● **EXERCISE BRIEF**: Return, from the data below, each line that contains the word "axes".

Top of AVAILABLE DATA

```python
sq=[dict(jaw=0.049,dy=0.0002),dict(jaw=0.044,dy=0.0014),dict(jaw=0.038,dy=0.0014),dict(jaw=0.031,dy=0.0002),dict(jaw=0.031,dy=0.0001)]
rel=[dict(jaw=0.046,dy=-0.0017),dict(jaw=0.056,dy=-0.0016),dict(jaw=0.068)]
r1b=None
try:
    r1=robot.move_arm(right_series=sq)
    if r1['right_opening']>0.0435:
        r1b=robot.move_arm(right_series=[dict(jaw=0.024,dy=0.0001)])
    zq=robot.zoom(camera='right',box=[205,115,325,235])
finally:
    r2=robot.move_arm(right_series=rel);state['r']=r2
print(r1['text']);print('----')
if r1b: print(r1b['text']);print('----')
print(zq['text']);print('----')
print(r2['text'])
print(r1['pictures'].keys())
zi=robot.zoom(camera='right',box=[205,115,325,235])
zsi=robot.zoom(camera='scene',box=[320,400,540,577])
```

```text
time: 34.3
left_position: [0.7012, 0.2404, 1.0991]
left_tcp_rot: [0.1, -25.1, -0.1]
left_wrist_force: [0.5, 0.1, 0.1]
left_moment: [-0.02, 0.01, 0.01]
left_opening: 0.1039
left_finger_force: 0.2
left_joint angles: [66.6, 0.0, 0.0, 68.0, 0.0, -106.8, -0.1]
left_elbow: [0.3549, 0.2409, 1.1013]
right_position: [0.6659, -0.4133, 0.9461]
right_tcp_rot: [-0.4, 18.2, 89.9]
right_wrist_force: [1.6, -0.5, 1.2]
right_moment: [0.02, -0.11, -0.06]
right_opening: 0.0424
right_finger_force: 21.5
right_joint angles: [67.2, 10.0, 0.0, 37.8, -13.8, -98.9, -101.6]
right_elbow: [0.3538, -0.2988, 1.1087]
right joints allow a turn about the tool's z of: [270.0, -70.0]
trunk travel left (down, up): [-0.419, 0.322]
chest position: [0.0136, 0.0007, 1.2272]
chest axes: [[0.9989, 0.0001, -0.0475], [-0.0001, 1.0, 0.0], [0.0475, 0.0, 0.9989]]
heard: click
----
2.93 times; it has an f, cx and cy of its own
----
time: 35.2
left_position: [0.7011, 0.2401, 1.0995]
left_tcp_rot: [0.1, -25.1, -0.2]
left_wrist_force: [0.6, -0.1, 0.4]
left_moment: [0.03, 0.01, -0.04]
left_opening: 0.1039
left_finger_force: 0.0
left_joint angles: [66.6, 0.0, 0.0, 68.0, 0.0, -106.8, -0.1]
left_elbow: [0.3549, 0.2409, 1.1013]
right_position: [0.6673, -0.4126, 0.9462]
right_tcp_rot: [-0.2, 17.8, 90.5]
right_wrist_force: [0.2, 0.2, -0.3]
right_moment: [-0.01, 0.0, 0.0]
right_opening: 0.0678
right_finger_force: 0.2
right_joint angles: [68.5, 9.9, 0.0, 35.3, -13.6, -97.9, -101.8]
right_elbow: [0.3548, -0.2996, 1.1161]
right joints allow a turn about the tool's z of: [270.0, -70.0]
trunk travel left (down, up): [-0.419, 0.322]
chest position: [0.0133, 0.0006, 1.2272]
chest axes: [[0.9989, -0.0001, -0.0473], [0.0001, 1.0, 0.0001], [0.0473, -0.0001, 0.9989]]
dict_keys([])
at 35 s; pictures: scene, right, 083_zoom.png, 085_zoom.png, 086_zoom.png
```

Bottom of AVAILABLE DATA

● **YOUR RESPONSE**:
chest axes: [[0.9989, 0.0001, -0.0475], [-0.0001, 1.0, 0.0], [0.0475, 0.0, 0.9989]]
chest axes: [[0.9989, -0.0001, -0.0473], [0.0001, 1.0, 0.0001], [0.0473, -0.0001, 0.9989]]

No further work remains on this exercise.